AgFin Australia

Commodities show mixed performance amid China’s economic efforts

Oil had a better week, iron ore bounced, copper rose, and coal eased as commodities steadied on hopes that China’s attempts to stop the economic rot would work.

Oil’s gains, however, came from the continuing tensions in the Middle East, especially the Red Sea.

Singapore iron ore futures saw a solid rise in the price of 62% Fe fines over the week. Friday’s close of $US135.60 a tonne was $US5.70 a tonne above the previous Friday figure of $US129.90.

China’s attempts to stabilize wobbling markets and promise troubled property companies bank loans and other help encouraged traders after the price had fallen from $US142.66 a tonne earlier in the month.

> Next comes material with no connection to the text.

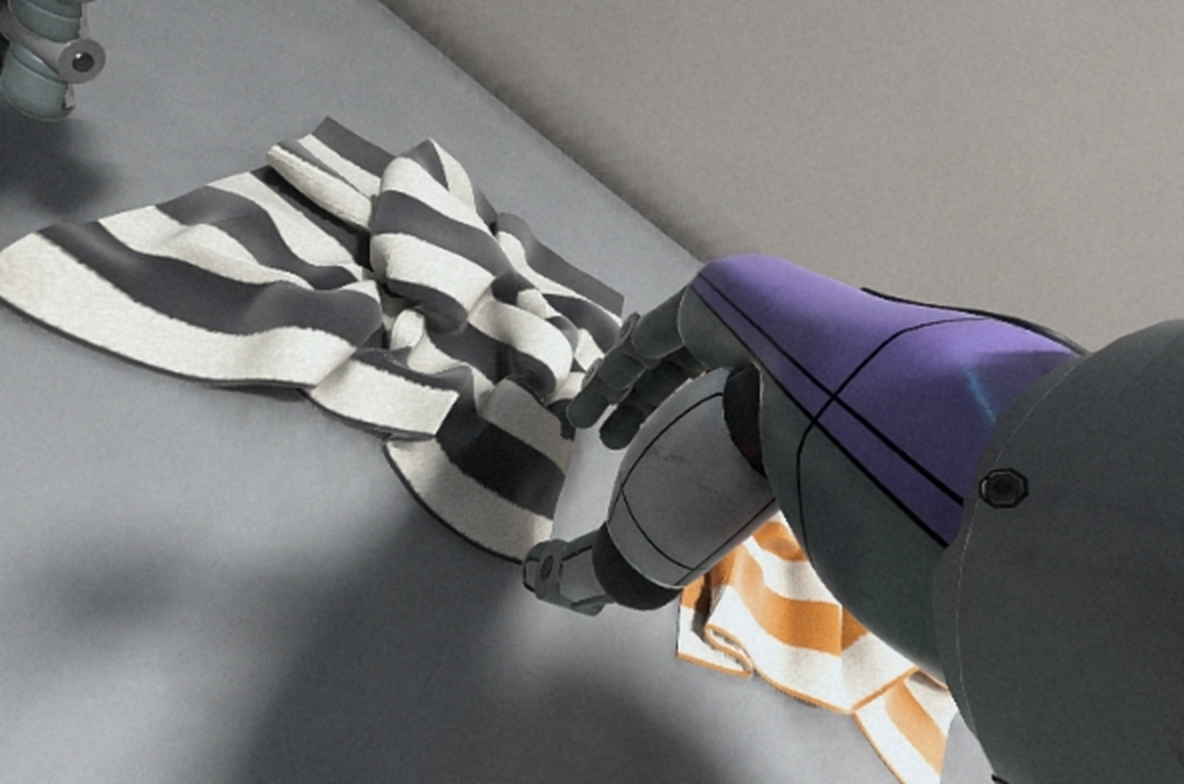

Copper prices jumped to $US3.85 a pound on Comex, up 1.7% for the week, but touched $US3.88 a pound earlier in the week due to China’s property help and reserve ratio cut for banks.

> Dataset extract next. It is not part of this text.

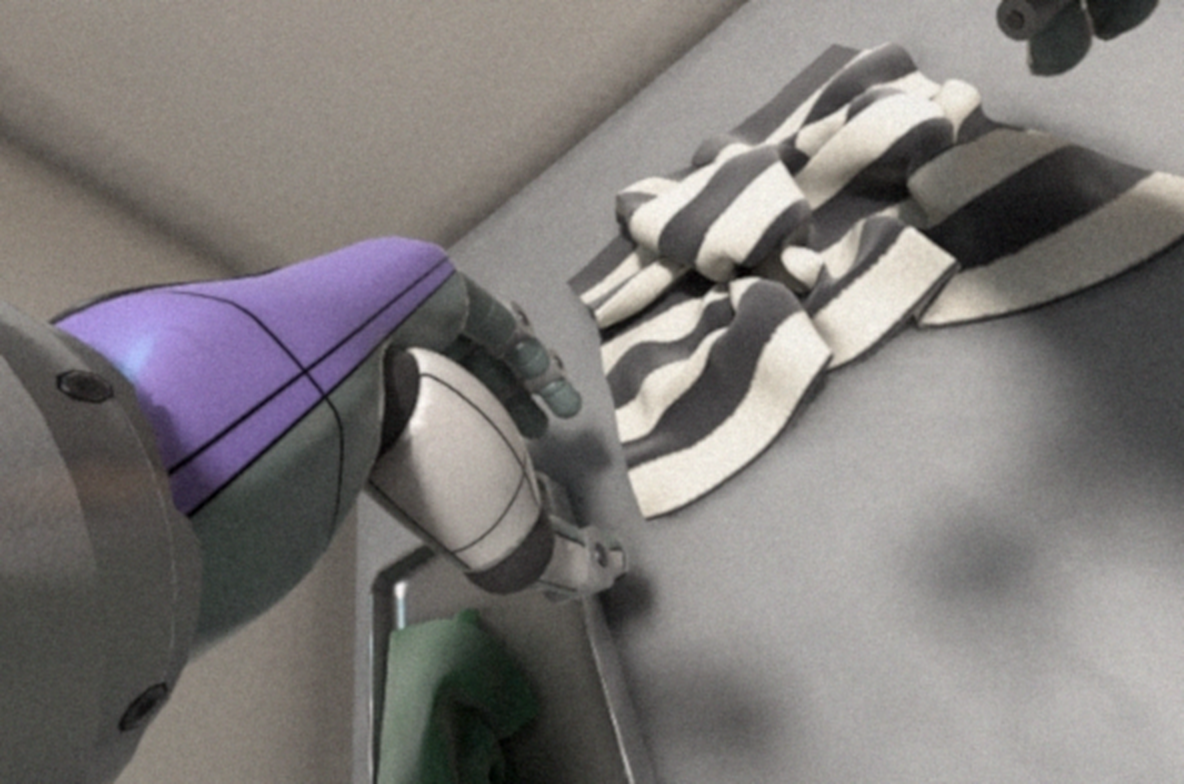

Gold ended at $US2,018.20 an ounce on Comex in after-hours trading, up 0.7% for the week.

The front month settled at $US2,017.30, while the Aussie dollar price ended at $US3,070.25 an ounce, according to the World Gold Council.

US bond yields eased a touch as well; the 10-year T bond ended at 4.14%, down just over a point for the week, while the two-year bond yield ended at 4.33%, down 4 points.

Weaker bond yields and the US dollar tend to help commodity prices. The US dollar added 0.2% for the week against major currencies, while the Aussie ended at 65.75, down 0.3%.

US West Texas oil futures rose 6.5% over the week to $US78.01 a barrel as the continued escalation of tensions in the Middle East and production problems in the US (from winter storms and freezing weather) drove the price to its biggest gain for months.

Brent crude was up 5.6% over the week at $US83.02 a barrel.

Strong US growth and weak inflation reports also helped oil pick up some ground.

For the week, US natural gas futures rose 7.7%, thanks to another week of winter storms throughout much of the US, but in Europe, gas prices fell again.

The number of oil rigs operating in the US rose by two last week, according to data from energy services company Baker Hughes. The count for oil increased to 499 from 497, while the number for gas dipped by one to 119. Miscellaneous rigs remained unchanged at three.

A year earlier, the US had 609 oil rigs, 160 gas rigs, and two miscellaneous rigs in operation, as shown by the company’s data. Overall, there were 621 rigs operating in the US this week, down from 771 a year earlier.

Meanwhile, the Biden administration revealed a pause on approving new LNG projects in the US, but any impact will be longer-term. This pause will have no immediate effect on US gas supplies to Europe or Asia, as America became the world’s biggest LNG shipper in 2023.

Currently, seven LNG terminals are operating in the US, mostly in Louisiana and Texas, with up to five more expected to come online in the next few years. Biden’s move will not affect those projects but could delay a dozen or more LNG projects that are pending or in various stages of planning. This could end up being a good thing, as there have been growing fears that too many plants will be chasing supplies from a domestic market that has cut back on exploration.